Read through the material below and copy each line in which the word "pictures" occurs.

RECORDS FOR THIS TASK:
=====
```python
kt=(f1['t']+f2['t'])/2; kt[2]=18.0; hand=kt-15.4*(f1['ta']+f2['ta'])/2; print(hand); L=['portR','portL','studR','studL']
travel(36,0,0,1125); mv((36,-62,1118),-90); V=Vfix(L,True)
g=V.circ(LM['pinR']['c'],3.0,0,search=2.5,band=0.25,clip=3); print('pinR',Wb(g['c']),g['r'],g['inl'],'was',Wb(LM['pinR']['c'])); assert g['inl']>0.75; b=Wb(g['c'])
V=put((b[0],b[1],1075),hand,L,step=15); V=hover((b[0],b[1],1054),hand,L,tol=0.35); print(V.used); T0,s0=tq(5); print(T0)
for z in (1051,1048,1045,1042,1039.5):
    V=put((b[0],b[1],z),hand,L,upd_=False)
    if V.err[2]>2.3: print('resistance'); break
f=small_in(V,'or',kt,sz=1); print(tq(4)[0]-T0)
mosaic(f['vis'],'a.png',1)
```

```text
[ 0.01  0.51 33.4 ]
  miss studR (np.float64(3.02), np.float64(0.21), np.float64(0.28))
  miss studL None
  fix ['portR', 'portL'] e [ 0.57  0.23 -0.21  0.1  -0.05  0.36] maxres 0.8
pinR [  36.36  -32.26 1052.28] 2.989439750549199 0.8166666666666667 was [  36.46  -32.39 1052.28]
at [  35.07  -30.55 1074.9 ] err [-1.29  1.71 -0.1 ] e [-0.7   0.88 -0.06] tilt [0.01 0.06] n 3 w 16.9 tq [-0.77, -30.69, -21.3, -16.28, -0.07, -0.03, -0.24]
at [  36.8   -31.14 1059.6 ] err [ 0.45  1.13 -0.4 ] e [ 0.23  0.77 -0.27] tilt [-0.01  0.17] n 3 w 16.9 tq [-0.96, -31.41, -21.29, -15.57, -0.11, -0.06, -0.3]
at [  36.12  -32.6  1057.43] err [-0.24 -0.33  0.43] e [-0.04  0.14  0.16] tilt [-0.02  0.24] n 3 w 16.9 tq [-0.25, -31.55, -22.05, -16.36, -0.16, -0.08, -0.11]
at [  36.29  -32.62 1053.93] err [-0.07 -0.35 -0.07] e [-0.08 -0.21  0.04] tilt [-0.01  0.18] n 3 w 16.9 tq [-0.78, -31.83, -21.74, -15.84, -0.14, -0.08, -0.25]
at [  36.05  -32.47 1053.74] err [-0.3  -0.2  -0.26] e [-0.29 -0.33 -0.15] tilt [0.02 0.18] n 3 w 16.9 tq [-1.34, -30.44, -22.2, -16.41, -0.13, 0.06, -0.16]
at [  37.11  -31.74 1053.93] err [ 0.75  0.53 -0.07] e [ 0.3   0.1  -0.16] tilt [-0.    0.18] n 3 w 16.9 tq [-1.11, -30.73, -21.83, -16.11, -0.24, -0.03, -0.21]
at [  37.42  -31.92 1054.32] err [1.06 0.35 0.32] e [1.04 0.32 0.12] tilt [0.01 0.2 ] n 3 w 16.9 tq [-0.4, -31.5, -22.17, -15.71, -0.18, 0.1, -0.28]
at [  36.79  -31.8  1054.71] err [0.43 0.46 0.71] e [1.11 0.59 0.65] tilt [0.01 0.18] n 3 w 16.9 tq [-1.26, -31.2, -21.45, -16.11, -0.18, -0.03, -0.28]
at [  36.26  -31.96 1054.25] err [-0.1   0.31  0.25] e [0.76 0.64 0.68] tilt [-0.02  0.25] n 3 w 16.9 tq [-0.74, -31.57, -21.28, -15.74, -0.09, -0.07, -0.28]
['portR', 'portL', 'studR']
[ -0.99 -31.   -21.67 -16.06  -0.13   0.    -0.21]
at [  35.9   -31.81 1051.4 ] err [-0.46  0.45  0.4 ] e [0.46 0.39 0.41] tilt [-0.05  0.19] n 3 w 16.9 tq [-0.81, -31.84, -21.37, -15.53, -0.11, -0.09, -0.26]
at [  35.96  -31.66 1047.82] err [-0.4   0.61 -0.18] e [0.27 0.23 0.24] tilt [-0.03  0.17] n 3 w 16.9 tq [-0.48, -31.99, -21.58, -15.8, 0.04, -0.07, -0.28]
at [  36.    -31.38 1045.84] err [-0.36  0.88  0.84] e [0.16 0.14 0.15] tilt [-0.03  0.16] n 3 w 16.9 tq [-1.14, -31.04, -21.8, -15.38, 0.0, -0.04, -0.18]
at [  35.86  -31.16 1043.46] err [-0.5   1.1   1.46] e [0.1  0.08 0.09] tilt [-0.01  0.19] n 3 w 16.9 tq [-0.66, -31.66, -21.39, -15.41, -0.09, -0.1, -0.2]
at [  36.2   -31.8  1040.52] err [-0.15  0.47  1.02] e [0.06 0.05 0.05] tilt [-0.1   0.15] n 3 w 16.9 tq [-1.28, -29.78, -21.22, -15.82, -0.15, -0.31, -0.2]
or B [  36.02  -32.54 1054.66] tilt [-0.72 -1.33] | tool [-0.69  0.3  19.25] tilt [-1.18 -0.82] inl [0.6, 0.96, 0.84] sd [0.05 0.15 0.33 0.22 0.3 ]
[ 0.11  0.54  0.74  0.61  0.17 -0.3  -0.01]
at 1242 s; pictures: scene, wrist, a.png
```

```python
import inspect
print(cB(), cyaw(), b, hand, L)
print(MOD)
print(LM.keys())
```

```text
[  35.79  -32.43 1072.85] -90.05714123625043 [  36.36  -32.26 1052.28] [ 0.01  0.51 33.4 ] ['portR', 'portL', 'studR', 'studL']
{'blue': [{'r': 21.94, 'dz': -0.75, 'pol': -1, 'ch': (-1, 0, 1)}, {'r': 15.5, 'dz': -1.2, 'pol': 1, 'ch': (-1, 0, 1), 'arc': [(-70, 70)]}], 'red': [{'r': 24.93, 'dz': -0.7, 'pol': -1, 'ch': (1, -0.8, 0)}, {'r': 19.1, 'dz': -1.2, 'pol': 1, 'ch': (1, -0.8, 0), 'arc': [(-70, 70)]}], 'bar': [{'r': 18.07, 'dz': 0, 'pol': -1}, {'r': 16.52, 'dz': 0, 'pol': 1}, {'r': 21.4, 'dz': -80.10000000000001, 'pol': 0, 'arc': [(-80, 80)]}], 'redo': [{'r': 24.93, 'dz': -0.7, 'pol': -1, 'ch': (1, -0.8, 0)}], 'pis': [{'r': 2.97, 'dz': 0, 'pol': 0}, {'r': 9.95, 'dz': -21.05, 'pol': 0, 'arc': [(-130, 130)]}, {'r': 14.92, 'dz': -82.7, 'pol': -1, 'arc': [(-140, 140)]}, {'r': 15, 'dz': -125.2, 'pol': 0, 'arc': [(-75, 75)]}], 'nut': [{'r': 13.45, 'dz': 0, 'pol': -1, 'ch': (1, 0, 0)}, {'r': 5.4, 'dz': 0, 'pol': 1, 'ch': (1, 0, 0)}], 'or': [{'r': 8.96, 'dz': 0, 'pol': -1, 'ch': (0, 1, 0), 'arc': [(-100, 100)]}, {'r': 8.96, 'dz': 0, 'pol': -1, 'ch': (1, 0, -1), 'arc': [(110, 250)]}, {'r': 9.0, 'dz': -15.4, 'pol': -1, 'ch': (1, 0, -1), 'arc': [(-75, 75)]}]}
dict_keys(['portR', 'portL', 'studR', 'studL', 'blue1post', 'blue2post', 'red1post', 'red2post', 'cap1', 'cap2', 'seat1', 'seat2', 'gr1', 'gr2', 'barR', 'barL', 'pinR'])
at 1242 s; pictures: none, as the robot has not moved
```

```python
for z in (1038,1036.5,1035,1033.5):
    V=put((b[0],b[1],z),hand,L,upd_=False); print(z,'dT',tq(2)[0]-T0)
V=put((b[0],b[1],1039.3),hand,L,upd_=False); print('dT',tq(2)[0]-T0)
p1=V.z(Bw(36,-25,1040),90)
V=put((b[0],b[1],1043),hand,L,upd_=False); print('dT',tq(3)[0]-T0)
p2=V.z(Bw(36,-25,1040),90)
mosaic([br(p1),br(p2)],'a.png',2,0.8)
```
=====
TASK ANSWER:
at 1242 s; pictures: scene, wrist, a.png
at 1242 s; pictures: none, as the robot has not moved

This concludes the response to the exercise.